Discussion Board for Issues Relating to the Analysis of Serial, Longitudinal, and Repeated Measures Data

Karl Knoblick (karlknoblich@yahoo.de) asked several good questions on the R-help list on 17May07

I have two groups (placebo/verum), every subject is measured at 5 times, the first time t0 is the baseline measurement, t1 to t4 are the measurements after applying the medication (placebo or verum).

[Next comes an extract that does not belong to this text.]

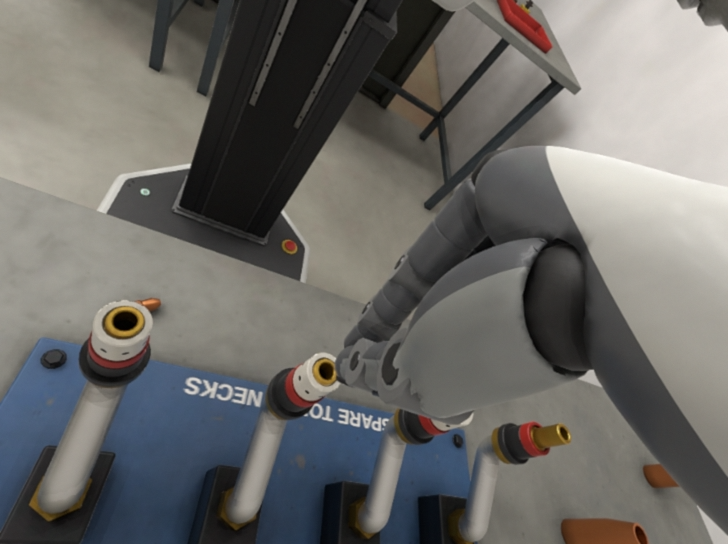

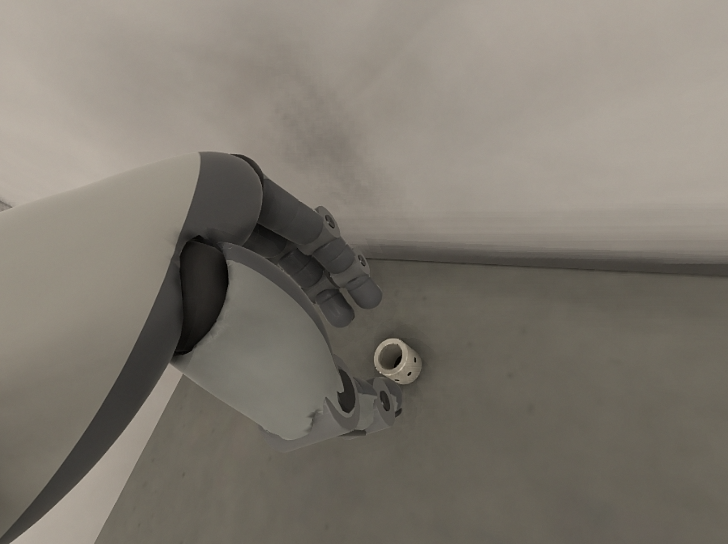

The question is, if there is a significant difference in the two groups and how large the differnce is (95% confidence intervals).

Let me give sample data

# Data
ID <- factor(rep(1:50,each=5)) # 50 subjects
GROUP <- factor(c(rep("Verum", 115), rep("Placebo", 135)))
TIME <- factor(rep(paste("t",0:4,sep=""), 50))
set.seed(1234)
Y <- rnorm(250)
# to have an effect:
Y[GROUP=="Verum" & TIME=="t1"] <- Y[GROUP=="Verum" & TIME=="t1"] + 0.6
Y[GROUP=="Verum" & TIME=="t2"] <- Y[GROUP=="Verum" & TIME=="t2"] + 0.3
Y[GROUP=="Verum" & TIME=="t3"] <- Y[GROUP=="Verum" & TIME=="t3"] + 0.9
Y[GROUP=="Verum" & TIME=="t4"] <- Y[GROUP=="Verum" & TIME=="t4"] + 0.9
DF <- data.frame(Y, ID, GROUP, TIME)

1. Comparing the endpoint t4 between the groups (t-test), ignoring baseline
2. Comparing the difference t4 minus t0 between the two groups (t-test)
3. Comparing the endpoint t4 with t0 as a covariate between the groups (ANOVA - how can this model be calculated in R?)
4. Taking a summary score (im not sure but this may be a suggestion of Altman) istead of t4
5. ANOVA (repeated measurements) times t0 to t4, group placebo/verum), subject as random factor - interested in interaction times*groups (How to do this in R?)
6. As 5) but times t1 to t4, ignoring baseline (How to do this in R?)
7. As 6) but additional covariate baseline t0 (How to do this in R?)

FrankHarrell's response:

1. Don't even consider t-tests ignoring baseline.
2. Comparing differences from baseline over the two groups is not optimal.
3. Using t0 as a covariate is the way to go. A question is whether to just use t4. Generally this is not optimum.
4. It's not obvious that random effects are needed if you take the correlation into account in a good way. Generalized least squares using for example an AR1 correlation structure (and there are many others) is something I often prefer. A detailed case study with R code (similar to your situation) is in FrankHarrellGLS?. This includes details about why t0 is best to consider as a covariate. One reason is that the t0 effect may not be linear.
5. If you want to focus on t4 it is easy to specify a contrast (after fitting is completed) that tests t4. If time is continuous this contrast would involve predicted values at the 4th time, otherwise testing single parameters.
6. Like mixed effects models, GLS is fairly robust to non-random dropouts and allows you to use all available data without the need to impute missing response values.